Frakes and Hansen were not involved in the decision to double bunk Berry with Schroeder, and it cannot reasonably be inferred from the alleged facts that they were made aware of that decision, or the circumstances surrounding it, prior to Berry's death. Thus, assuming the decision to double bunk Berry with Schroeder, specifically, posed a substantial risk of harm to Berry, Moser has not plausibly alleged that Frakes or Hansen was subjectively aware of the risk and disregarded it. Patterson, 902 F.3d at 851-52. Further, Moser's argument that the alleged facts show Frakes and Hansen failed to implement reporting procedures to make them aware of Berry's situation does not rise to deliberate indifference. Id. at 852 (stating that even "gross negligence . . . falls short of deliberate indifference as a matter of law") (citing Tucker, 276 F.3d at 1001). Therefore, Moser failed to allege a plausible failure-to-protect claim against Frakes and Hansen based on the specific risk of harm that Schroeder posed to Berry as a cellmate.
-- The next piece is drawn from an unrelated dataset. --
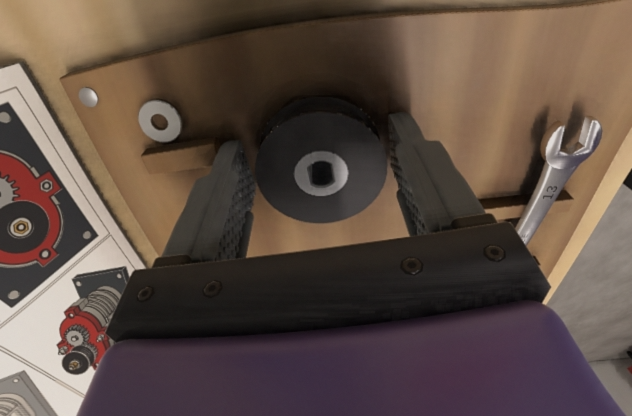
Moser argues she pled a plausible failure-to-protect claim against Frakes and Hansen because she alleged facts showing they were deliberately indifferent to the general risk of harm from inmate violence at TSCI due to overcrowding, understaffing, and overuse of restrictive housing. "[T]o have a viable deliberate indifference claim, a plaintiff is not required to allege and prove that the defendant or defendants specifically knew about or anticipated the precise source of the harm . . . ." Krein v. Norris, 309 F.3d 487, 491 (8th Cir. 2002) (emphasis in original) (citing Farmer v. Brennan, 511 U.S. 825, 843 (1994)). In Farmer, the Supreme Court explained that "a prison official [may not] escape liability for deliberate indifference by showing that, while he was aware of an obvious, substantial risk to inmate safety, he did not know that the complainant was especially likely to be assaulted by the specific prisoner who eventually committed the assault." 511 U.S. at 843. Thus, Frakes and Hansen's lack of awareness of the specific risk that Schroeder posed to Berry as a cellmate does not completely relieve them of Eighth Amendment liability. See id.; Patterson, 902 F.3d at 851-52 (evaluating the plaintiff's claim that prison officials failed to protect him from a "general risk of harm").

Nevertheless, Moser's allegations must plausibly show that Frakes and Hansen were not only "aware of facts from which the inference could be drawn that a substantial risk of serious harm existed," but that they "also dr[e]w the inference." Reynolds v. Dormire, 636 F.3d 976, 979 (8th Cir. 2011) (quoting Davis v. Oregon Cty., 607 F.3d 543, 548-49 (8th Cir. 2010)); see also Kulkay v. Roy, 847 F.3d 637, 644 (8th Cir. 2017) (quoting Farmer, 511 U.S. at 837) ("To show deliberate indifference via circumstantial evidence, 'the official must both be aware of facts from which the inference could be drawn that a substantial risk of serious harm exists, and he must also draw the inference.'"). To make this showing, Moser relies on her allegation that Frakes and Hansen knew TSCI was at 107% of its designed capacity and her allegation that they knew the facility was generally understaffed and overused restrictive housing. These alleged facts show that Frakes and Hansen may have acted unreasonably by failing to remedy these conditions, but they do not make a plausible showing that Frakes and Hansen inferred that there was a substantial risk of serious harm to Berry. See Crow v. Montgomery, 403 F.3d 598, 602 (8th Cir. 2005) (finding that the plaintiff's allegations of overcrowding and understaffing demonstrated prison officials may have been negligent but did not "rise to the level of deliberate indifference"); Patterson, 902 F.3d at 852 ("gross negligence falls short of deliberate indifference as a matter of law").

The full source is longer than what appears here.